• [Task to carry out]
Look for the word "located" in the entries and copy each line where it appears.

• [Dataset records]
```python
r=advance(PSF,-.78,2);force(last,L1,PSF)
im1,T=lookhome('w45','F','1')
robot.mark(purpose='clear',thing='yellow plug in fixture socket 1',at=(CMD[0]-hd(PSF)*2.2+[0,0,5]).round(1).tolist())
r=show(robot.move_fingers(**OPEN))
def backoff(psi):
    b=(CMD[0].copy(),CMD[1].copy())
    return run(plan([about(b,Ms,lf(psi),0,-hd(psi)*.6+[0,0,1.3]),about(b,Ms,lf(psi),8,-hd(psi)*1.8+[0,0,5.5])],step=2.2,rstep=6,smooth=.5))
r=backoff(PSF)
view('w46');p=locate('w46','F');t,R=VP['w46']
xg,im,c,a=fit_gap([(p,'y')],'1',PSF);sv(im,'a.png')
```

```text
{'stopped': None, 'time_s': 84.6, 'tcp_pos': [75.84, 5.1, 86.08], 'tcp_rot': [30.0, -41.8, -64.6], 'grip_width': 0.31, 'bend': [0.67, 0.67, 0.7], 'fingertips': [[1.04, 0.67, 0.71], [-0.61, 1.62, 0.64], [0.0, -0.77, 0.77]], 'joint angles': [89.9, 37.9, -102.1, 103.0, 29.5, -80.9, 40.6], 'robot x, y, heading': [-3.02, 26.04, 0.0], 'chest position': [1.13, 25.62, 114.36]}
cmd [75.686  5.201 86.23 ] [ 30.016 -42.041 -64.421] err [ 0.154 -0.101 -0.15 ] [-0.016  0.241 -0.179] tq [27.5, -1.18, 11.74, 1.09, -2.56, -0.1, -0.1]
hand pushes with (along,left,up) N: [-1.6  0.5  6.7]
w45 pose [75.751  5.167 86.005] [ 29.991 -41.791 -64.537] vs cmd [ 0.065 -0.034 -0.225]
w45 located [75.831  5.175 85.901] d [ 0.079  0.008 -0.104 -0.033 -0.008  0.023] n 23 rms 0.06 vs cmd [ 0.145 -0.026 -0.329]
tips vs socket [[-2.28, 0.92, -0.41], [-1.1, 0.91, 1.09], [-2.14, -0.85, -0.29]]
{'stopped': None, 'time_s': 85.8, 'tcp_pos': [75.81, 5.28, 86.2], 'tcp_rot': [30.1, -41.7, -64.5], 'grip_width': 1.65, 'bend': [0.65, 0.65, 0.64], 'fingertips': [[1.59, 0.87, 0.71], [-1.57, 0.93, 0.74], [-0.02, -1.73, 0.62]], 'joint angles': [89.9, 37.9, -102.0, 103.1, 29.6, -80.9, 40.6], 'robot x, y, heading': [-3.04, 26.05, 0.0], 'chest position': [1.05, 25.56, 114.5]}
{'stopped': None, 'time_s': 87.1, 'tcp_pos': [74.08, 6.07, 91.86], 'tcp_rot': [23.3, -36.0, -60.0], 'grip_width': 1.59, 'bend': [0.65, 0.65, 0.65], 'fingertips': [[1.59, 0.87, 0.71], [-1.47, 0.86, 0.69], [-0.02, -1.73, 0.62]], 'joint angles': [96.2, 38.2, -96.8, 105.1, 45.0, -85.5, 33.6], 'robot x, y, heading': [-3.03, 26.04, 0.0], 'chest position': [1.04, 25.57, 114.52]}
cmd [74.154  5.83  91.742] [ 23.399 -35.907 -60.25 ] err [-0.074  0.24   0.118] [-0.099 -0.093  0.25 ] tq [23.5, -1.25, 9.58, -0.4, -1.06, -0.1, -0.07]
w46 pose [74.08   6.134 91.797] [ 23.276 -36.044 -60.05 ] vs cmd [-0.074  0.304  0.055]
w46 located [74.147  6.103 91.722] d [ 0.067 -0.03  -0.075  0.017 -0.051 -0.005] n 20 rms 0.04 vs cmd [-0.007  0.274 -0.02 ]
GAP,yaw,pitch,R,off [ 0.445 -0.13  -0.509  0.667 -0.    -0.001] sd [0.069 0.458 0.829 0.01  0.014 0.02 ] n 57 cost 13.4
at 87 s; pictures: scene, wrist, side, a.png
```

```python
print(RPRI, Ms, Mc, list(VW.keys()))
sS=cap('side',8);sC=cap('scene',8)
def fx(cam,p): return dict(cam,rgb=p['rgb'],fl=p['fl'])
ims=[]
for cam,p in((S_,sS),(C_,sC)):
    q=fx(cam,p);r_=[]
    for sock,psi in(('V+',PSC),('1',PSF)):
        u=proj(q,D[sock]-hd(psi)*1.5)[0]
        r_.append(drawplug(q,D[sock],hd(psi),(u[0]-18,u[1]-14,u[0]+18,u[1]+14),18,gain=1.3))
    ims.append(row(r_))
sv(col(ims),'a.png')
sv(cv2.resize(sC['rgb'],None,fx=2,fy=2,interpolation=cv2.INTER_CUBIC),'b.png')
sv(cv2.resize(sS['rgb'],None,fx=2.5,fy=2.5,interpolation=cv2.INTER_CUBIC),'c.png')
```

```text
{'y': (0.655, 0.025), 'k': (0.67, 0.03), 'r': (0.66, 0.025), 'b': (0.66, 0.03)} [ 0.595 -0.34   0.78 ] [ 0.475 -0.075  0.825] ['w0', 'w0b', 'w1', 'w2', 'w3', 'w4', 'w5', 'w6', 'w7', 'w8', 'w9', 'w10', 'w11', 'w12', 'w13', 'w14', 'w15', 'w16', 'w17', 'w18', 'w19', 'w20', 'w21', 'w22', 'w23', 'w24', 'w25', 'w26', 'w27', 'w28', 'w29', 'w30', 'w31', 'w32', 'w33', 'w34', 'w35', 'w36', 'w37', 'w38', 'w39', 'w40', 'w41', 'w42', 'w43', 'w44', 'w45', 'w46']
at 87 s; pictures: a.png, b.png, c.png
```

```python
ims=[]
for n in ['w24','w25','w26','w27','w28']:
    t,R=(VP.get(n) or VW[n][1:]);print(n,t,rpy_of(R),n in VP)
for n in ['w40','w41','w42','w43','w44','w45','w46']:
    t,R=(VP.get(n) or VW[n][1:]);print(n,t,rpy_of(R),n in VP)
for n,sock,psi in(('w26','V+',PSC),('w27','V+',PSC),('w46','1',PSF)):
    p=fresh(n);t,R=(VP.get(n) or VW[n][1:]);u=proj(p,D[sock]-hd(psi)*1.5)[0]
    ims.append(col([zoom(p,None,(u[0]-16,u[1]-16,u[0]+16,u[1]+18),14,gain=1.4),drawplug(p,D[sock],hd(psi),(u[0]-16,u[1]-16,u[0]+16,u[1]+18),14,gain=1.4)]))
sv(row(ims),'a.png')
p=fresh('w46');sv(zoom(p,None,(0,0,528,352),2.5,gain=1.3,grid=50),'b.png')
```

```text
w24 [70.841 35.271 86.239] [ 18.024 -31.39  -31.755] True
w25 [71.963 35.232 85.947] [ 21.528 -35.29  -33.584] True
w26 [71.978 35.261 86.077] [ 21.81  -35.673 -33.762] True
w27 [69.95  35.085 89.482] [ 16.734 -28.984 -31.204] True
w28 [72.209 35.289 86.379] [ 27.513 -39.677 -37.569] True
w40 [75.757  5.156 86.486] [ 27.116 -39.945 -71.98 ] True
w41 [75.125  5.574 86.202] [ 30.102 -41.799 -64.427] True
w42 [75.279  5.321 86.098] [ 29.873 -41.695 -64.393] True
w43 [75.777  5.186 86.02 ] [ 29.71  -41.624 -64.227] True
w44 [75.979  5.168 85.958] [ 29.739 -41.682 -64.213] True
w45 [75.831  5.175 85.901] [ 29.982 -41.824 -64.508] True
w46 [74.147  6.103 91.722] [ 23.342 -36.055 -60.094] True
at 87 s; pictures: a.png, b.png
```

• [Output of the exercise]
w45 located [75.831  5.175 85.901] d [ 0.079  0.008 -0.104 -0.033 -0.008  0.023] n 23 rms 0.06 vs cmd [ 0.145 -0.026 -0.329]
w46 located [74.147  6.103 91.722] d [ 0.067 -0.03  -0.075  0.017 -0.051 -0.005] n 20 rms 0.04 vs cmd [-0.007  0.274 -0.02 ]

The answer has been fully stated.